Le retrait du Mali, du Niger et du Burkina Faso de la Communauté économique des États de l’Afrique de l’Ouest (CEDEAO) pourrait compromettre définitivement le projet de gazoduc Nigeria-Algérie, selon Maroc Diplomatique. Ce mégaprojet énergétique, envisagé depuis plus de deux décennies, vise à transporter le gaz nigérian vers l’Europe via l’Algérie, en traversant plusieurs pays du Sahel. La décision des trois États sahéliens, annoncée récemment, remet en cause la viabilité économique et géopolitique de cette infrastructure stratégique.
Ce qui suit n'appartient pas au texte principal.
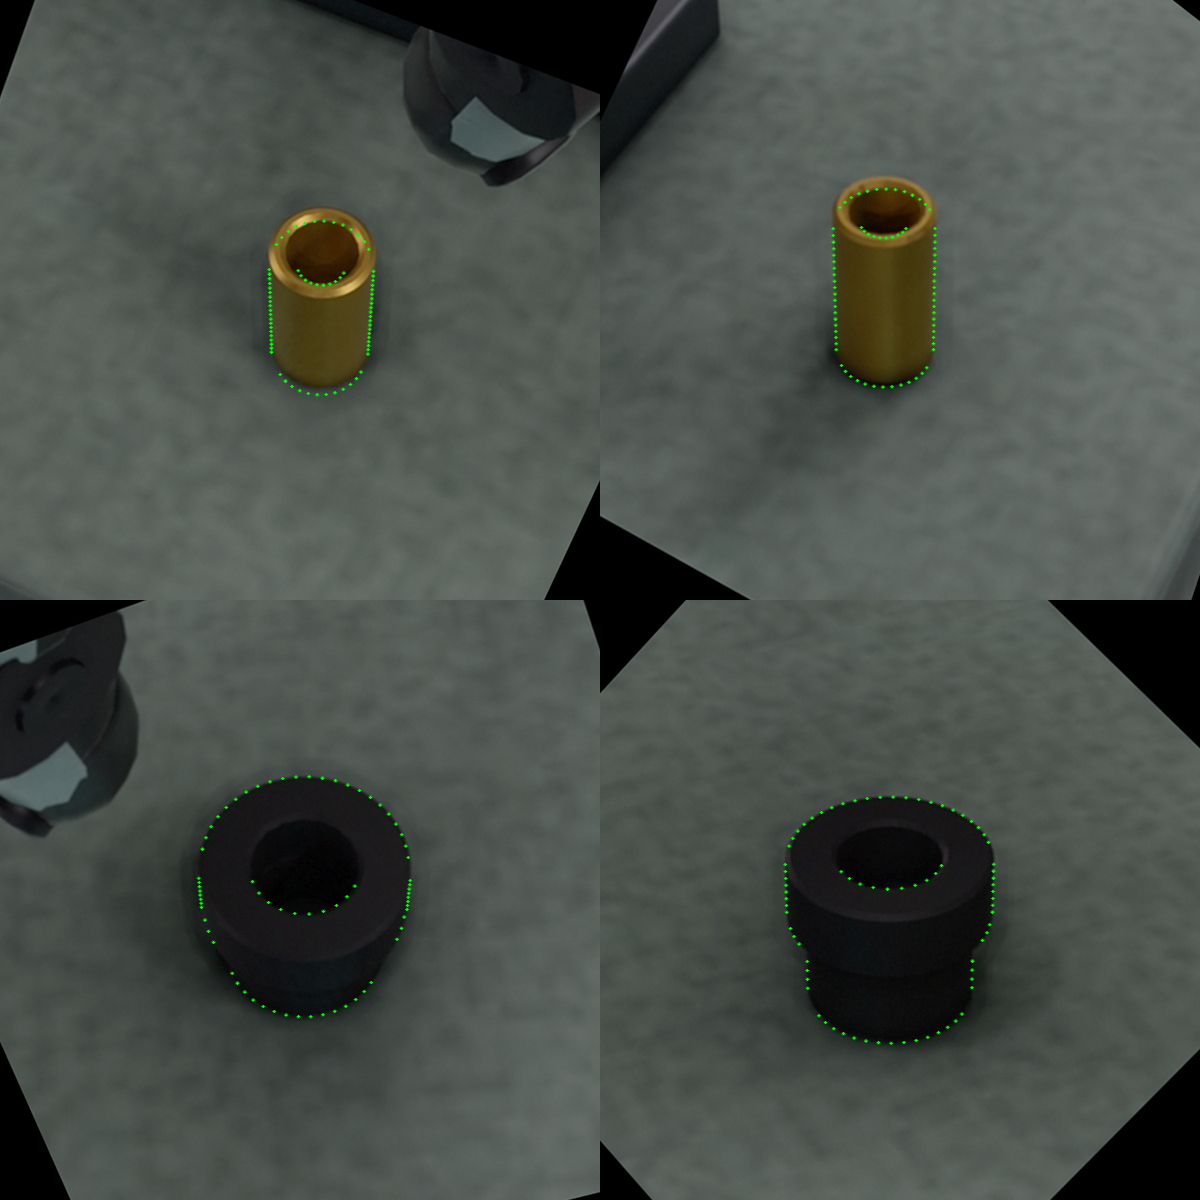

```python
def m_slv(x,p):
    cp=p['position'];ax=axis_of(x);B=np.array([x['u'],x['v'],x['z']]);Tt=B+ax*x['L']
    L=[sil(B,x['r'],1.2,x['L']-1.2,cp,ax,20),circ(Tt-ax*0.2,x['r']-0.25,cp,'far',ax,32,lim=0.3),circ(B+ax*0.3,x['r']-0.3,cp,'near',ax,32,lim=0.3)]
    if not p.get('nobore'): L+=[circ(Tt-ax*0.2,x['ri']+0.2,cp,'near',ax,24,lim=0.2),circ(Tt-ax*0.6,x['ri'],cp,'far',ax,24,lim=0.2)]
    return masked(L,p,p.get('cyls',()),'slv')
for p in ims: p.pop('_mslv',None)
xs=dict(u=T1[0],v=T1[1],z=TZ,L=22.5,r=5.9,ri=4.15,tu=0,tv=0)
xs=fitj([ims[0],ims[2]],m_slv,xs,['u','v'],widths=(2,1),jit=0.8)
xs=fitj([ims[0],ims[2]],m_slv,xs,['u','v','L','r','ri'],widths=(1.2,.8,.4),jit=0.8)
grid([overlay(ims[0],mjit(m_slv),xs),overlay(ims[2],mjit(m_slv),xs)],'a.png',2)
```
Un corridor énergétique fragilisé
Selon Maroc Diplomatique, ce retrait affaiblit la cohésion régionale nécessaire à la réalisation du projet. Les trois pays sahéliens, désormais regroupés au sein de l’Alliance des États du Sahel (AES), pourraient exiger des conditions plus strictes pour autoriser le passage du gazoduc sur leurs territoires. Des tensions diplomatiques pourraient également émerger, notamment avec le Nigeria, membre influent de la CEDEAO, et l’Algérie, qui cherche à renforcer son rôle de hub énergétique pour l’Europe.
L’Algérie face à un dilemme stratégique
Les autorités algériennes ont jusqu’ici minimisé l’impact de cette décision, soulignant que des alternatives existent, comme le renforcement des infrastructures existantes ou la recherche de nouveaux partenaires. Pourtant, selon des experts cités par Maroc Diplomatique, le tracé initial du gazoduc, conçu pour traverser le Sahel, reste le plus rentable. Toute modification du parcours entraînerait des surcoûts considérables et des retards supplémentaires.
Les enjeux économiques et sécuritaires
La région du Sahel, en proie à l’instabilité et à la montée des groupes armés, représente un risque majeur pour la sécurité des infrastructures. Le retrait du Mali, du Niger et du Burkina Faso de la CEDEAO pourrait aggraver ces tensions, notamment si les nouveaux régimes sahéliens adoptent des positions hostiles aux intérêts occidentaux. Par ailleurs, la concurrence du Maroc, qui propose un gazoduc alternatif reliant le Nigeria à l’Europe via son territoire, ajoute une dimension supplémentaire à la rivalité maghrébine.
Une relance hypothétique
Le retrait du Sahel de la CEDEAO pourrait aussi inciter l’Algérie à accélérer d’autres projets énergétiques, comme le développement de ses gisements de gaz non conventionnels ou la modernisation de ses terminaux de gaz naturel liquéfié (GNL). Cependant, ces alternatives ne remplaceront pas entièrement le potentiel du gazoduc Nigeria-Algérie, qui reste le seul projet capable de connecter directement les réserves africaines aux marchés européens.
La situation actuelle illustre les fragilités des grands projets transnationaux en Afrique, où les aléas politiques et sécuritaires peuvent remettre en cause des décennies de planification. Pour l’Algérie, le défi consiste désormais à trouver un équilibre entre ses ambitions énergétiques et les réalités d’une région en pleine recomposition.